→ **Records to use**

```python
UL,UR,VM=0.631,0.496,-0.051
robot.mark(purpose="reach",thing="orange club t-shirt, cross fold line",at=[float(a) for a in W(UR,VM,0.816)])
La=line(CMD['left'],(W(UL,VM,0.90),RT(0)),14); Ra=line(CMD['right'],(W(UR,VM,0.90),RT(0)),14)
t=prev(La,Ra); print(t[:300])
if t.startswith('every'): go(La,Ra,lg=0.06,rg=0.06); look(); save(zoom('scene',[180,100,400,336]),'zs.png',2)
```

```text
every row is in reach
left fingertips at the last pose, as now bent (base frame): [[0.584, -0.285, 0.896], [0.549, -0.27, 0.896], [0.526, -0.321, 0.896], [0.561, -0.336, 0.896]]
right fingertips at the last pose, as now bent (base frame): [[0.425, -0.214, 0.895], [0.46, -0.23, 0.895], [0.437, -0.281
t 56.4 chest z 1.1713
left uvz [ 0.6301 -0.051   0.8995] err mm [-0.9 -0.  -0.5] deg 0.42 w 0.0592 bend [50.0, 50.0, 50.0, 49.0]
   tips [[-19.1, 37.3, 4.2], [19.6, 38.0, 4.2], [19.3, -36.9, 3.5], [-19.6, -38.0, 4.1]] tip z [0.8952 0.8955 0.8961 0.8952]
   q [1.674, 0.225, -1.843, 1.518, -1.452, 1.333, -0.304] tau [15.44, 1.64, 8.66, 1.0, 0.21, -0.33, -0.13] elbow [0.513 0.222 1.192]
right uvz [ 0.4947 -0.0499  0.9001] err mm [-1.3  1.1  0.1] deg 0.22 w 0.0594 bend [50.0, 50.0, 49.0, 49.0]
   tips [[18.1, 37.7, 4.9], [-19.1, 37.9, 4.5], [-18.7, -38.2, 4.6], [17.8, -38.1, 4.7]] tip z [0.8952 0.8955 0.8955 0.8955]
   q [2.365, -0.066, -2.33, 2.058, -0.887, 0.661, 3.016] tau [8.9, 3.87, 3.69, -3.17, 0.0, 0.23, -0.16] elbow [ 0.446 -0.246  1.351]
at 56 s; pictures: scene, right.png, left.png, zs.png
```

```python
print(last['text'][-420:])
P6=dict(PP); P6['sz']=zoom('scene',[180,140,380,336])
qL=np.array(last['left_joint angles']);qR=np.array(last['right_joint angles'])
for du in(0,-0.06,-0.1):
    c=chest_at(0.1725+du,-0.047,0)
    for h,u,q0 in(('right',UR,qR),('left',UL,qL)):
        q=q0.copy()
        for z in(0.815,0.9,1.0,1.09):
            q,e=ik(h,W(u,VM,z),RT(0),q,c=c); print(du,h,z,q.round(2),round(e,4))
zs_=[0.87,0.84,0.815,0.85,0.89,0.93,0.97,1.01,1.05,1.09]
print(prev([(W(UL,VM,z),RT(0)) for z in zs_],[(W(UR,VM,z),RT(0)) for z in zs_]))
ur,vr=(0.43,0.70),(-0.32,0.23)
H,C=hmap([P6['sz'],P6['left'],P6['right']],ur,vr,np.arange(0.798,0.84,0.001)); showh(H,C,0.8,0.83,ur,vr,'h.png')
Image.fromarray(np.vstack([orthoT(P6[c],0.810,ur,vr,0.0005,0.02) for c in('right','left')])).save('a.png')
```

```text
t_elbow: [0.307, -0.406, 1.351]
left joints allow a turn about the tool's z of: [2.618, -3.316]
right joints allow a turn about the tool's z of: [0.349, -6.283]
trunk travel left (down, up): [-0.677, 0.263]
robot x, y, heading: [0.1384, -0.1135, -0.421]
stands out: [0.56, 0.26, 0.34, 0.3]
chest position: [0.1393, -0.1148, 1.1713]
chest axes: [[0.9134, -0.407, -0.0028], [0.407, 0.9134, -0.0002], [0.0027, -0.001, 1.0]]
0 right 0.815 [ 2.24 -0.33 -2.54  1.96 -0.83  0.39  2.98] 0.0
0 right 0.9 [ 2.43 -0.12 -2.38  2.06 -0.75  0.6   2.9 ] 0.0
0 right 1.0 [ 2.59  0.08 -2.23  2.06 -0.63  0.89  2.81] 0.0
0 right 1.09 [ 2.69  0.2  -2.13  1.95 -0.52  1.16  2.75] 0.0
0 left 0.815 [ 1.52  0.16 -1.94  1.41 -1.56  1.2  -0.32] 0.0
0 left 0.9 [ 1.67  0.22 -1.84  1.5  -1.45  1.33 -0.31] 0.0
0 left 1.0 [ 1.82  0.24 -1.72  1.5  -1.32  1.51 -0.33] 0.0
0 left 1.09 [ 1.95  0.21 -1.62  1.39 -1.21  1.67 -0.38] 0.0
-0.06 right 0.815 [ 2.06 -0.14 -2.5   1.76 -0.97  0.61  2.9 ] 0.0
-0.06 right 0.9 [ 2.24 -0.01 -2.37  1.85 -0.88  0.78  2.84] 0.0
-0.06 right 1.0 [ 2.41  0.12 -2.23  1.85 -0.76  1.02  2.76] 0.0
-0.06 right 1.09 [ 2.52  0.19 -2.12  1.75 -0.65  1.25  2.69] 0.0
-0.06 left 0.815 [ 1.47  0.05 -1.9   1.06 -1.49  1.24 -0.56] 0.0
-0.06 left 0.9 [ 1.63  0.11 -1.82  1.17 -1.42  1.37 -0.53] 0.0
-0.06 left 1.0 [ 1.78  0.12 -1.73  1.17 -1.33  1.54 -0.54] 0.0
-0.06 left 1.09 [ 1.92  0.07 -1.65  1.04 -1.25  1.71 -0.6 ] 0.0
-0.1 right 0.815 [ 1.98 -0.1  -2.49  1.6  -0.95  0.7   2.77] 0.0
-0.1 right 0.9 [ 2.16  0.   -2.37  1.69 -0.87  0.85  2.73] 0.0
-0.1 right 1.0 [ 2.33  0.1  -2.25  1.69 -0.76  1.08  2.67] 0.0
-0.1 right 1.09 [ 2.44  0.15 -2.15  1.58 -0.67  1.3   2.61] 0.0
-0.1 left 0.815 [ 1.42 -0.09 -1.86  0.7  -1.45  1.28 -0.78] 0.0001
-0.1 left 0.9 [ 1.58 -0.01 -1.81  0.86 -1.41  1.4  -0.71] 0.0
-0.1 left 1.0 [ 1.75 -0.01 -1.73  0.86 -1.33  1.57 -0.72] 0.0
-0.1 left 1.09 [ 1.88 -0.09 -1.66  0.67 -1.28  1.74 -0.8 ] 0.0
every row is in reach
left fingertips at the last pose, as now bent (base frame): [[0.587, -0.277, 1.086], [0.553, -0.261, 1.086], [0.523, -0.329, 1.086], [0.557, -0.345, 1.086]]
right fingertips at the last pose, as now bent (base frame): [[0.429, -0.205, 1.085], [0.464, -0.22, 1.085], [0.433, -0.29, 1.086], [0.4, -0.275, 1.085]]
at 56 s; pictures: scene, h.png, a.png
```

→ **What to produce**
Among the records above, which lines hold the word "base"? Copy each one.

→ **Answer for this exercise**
left fingertips at the last pose, as now bent (base frame): [[0.584, -0.285, 0.896], [0.549, -0.27, 0.896], [0.526, -0.321, 0.896], [0.561, -0.336, 0.896]]
right fingertips at the last pose, as now bent (base frame): [[0.425, -0.214, 0.895], [0.46, -0.23, 0.895], [0.437, -0.281
left fingertips at the last pose, as now bent (base frame): [[0.587, -0.277, 1.086], [0.553, -0.261, 1.086], [0.523, -0.329, 1.086], [0.557, -0.345, 1.086]]
right fingertips at the last pose, as now bent (base frame): [[0.429, -0.205, 1.085], [0.464, -0.22, 1.085], [0.433, -0.29, 1.086], [0.4, -0.275, 1.085]]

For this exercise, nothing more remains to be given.